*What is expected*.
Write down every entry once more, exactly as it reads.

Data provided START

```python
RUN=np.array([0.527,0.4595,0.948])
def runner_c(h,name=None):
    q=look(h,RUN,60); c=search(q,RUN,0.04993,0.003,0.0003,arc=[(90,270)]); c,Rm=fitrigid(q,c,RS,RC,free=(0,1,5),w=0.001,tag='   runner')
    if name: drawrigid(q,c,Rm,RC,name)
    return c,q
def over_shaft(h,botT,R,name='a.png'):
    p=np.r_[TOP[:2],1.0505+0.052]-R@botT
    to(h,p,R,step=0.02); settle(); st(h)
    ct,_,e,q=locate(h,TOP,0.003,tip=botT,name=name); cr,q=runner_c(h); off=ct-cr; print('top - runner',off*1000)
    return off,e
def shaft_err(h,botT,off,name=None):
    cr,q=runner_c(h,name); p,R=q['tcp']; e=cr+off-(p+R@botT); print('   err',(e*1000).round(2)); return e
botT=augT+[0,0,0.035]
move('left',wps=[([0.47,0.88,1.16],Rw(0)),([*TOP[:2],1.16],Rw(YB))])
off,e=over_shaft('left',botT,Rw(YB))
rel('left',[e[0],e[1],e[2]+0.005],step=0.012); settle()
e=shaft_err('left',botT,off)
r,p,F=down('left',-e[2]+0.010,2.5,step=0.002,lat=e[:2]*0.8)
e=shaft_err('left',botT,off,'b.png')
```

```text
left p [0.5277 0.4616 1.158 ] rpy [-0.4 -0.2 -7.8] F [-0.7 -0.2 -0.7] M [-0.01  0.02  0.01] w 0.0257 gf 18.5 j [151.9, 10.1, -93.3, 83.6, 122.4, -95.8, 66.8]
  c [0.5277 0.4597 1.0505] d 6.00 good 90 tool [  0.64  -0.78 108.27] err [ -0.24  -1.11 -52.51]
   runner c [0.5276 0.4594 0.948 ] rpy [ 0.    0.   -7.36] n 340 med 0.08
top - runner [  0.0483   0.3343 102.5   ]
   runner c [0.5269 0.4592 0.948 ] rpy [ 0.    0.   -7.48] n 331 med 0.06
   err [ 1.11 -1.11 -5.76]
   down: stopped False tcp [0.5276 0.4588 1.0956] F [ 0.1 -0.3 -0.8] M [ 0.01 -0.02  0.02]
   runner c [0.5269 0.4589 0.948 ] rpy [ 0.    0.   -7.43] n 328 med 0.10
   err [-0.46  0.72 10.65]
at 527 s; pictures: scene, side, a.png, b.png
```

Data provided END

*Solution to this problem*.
```python
RUN=np.array([0.527,0.4595,0.948])
def runner_c(h,name=None):
    q=look(h,RUN,60); c=search(q,RUN,0.04993,0.003,0.0003,arc=[(90,270)]); c,Rm=fitrigid(q,c,RS,RC,free=(0,1,5),w=0.001,tag='   runner')
    if name: drawrigid(q,c,Rm,RC,name)
    return c,q
def over_shaft(h,botT,R,name='a.png'):
    p=np.r_[TOP[:2],1.0505+0.052]-R@botT
    to(h,p,R,step=0.02); settle(); st(h)
    ct,_,e,q=locate(h,TOP,0.003,tip=botT,name=name); cr,q=runner_c(h); off=ct-cr; print('top - runner',off*1000)
    return off,e
def shaft_err(h,botT,off,name=None):
    cr,q=runner_c(h,name); p,R=q['tcp']; e=cr+off-(p+R@botT); print('   err',(e*1000).round(2)); return e
botT=augT+[0,0,0.035]
move('left',wps=[([0.47,0.88,1.16],Rw(0)),([*TOP[:2],1.16],Rw(YB))])
off,e=over_shaft('left',botT,Rw(YB))
rel('left',[e[0],e[1],e[2]+0.005],step=0.012); settle()
e=shaft_err('left',botT,off)
r,p,F=down('left',-e[2]+0.010,2.5,step=0.002,lat=e[:2]*0.8)
e=shaft_err('left',botT,off,'b.png')
```

```text
left p [0.5277 0.4616 1.158 ] rpy [-0.4 -0.2 -7.8] F [-0.7 -0.2 -0.7] M [-0.01  0.02  0.01] w 0.0257 gf 18.5 j [151.9, 10.1, -93.3, 83.6, 122.4, -95.8, 66.8]
  c [0.5277 0.4597 1.0505] d 6.00 good 90 tool [  0.64  -0.78 108.27] err [ -0.24  -1.11 -52.51]
   runner c [0.5276 0.4594 0.948 ] rpy [ 0.    0.   -7.36] n 340 med 0.08
top - runner [  0.0483   0.3343 102.5   ]
   runner c [0.5269 0.4592 0.948 ] rpy [ 0.    0.   -7.48] n 331 med 0.06
   err [ 1.11 -1.11 -5.76]
   down: stopped False tcp [0.5276 0.4588 1.0956] F [ 0.1 -0.3 -0.8] M [ 0.01 -0.02  0.02]
   runner c [0.5269 0.4589 0.948 ] rpy [ 0.    0.   -7.43] n 328 med 0.10
   err [-0.46  0.72 10.65]
at 527 s; pictures: scene, side, a.png, b.png
```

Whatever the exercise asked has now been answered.